For all grades of muscle tear damage, taking a full-spectrum amino acid supplement spurs healing of muscle damage when consumed in the days following injury according to a study published in the International Journal of Sport Nutrition and Exercise Metabolism. Researchers from Australia investigated a supplement that contained the nine essential amino acids as well as three nonessential amino acids. Findings support the use of an amino acid supplement 30 minutes prior to working out and immediately upon completion of the workout to reduce muscle soreness and delayed-onset muscle soreness.
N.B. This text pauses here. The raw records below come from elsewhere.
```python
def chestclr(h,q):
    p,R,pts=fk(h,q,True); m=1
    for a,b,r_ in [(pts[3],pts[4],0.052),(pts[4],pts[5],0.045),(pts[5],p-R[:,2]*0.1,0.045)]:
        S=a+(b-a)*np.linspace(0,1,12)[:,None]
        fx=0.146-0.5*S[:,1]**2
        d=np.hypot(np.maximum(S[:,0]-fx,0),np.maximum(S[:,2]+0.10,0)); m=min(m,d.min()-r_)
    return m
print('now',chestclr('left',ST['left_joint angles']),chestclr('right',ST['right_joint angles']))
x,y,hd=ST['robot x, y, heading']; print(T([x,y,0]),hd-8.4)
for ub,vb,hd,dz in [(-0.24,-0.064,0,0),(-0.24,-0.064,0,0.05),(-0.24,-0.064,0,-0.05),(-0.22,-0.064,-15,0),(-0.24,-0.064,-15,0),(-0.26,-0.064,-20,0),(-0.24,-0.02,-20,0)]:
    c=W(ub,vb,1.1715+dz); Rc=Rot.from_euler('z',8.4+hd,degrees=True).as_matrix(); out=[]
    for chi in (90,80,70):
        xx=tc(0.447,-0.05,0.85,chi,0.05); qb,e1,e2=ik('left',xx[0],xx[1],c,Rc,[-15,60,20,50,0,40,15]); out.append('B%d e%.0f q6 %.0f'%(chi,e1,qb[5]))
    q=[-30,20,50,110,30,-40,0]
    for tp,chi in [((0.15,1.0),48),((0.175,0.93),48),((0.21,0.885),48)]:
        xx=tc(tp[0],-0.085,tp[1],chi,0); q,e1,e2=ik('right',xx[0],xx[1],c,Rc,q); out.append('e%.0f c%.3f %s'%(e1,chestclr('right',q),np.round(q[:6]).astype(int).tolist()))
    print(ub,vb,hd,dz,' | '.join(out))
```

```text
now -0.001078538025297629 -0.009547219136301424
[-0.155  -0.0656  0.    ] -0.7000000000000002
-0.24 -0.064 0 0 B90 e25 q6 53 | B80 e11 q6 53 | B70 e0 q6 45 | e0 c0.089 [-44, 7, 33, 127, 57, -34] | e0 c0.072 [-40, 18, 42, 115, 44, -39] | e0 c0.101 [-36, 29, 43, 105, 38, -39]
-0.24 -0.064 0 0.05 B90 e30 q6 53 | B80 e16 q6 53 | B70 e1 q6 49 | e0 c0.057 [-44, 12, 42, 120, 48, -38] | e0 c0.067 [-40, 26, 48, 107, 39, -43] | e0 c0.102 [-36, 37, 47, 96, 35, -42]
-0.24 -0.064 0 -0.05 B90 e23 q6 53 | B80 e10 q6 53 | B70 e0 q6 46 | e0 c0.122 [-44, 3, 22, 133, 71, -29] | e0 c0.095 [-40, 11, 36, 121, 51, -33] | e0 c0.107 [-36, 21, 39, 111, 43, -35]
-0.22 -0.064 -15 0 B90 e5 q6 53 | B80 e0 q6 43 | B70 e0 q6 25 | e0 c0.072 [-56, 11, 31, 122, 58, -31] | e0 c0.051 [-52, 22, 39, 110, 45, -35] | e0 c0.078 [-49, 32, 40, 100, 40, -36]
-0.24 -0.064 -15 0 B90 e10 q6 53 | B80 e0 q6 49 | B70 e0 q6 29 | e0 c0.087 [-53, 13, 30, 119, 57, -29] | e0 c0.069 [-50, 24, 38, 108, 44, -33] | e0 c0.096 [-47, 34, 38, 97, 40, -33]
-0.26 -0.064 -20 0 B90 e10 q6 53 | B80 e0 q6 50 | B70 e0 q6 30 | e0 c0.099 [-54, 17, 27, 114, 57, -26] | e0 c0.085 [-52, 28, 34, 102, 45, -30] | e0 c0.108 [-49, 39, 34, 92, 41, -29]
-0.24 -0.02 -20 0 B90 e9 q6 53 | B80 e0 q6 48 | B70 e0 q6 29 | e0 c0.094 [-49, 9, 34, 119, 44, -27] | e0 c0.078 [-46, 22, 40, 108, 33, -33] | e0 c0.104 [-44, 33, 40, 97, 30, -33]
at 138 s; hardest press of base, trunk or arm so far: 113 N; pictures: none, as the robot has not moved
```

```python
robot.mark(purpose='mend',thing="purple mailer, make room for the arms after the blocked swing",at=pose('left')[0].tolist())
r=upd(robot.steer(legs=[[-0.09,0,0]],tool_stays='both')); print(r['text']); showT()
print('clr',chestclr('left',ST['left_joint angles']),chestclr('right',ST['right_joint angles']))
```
Amino acids are required for muscle growthmuscle building, and pain management. If you are looking to heal a muscle strain or other muscle injury—an amino acid supplement is a must. According to an article in the journal Practical Pain Management, amino acids are responsible for three key pain-modulating neurotransmitters, and balanced amino acid supplementation can reduce pain and even reduce the dose of prescription painkillers that are necessary for severe pain. The article further explains that the human body’s entire pain-relief system is fueled by amino acids and the hormones they produce.

4 Essential Tips to Prevent Muscle Strains and Sprains

Preventing injury is always better than treatment! Use these four tips to help prevent muscle injuries including pulls, tears, and sprains.

  1.  Warm up your muscles properly before exercising or moving heavy objects. Just 5 minutes of light stretching can protect you from injury.
  2. Take an amino acid supplement 30 minutes before you exercise and immediately following the workout to protect your muscles and improve performance.
  3. Learn how to lift heavy objects safely by squatting down instead of bending over to prevent mild strains or more severe lower back injuries.
  4. Under the guidance of a physical therapist or sports medicine professional, create a balanced exercise routine that includes aerobic activity, stretching, balance work, resistance exercise, and weight lifting.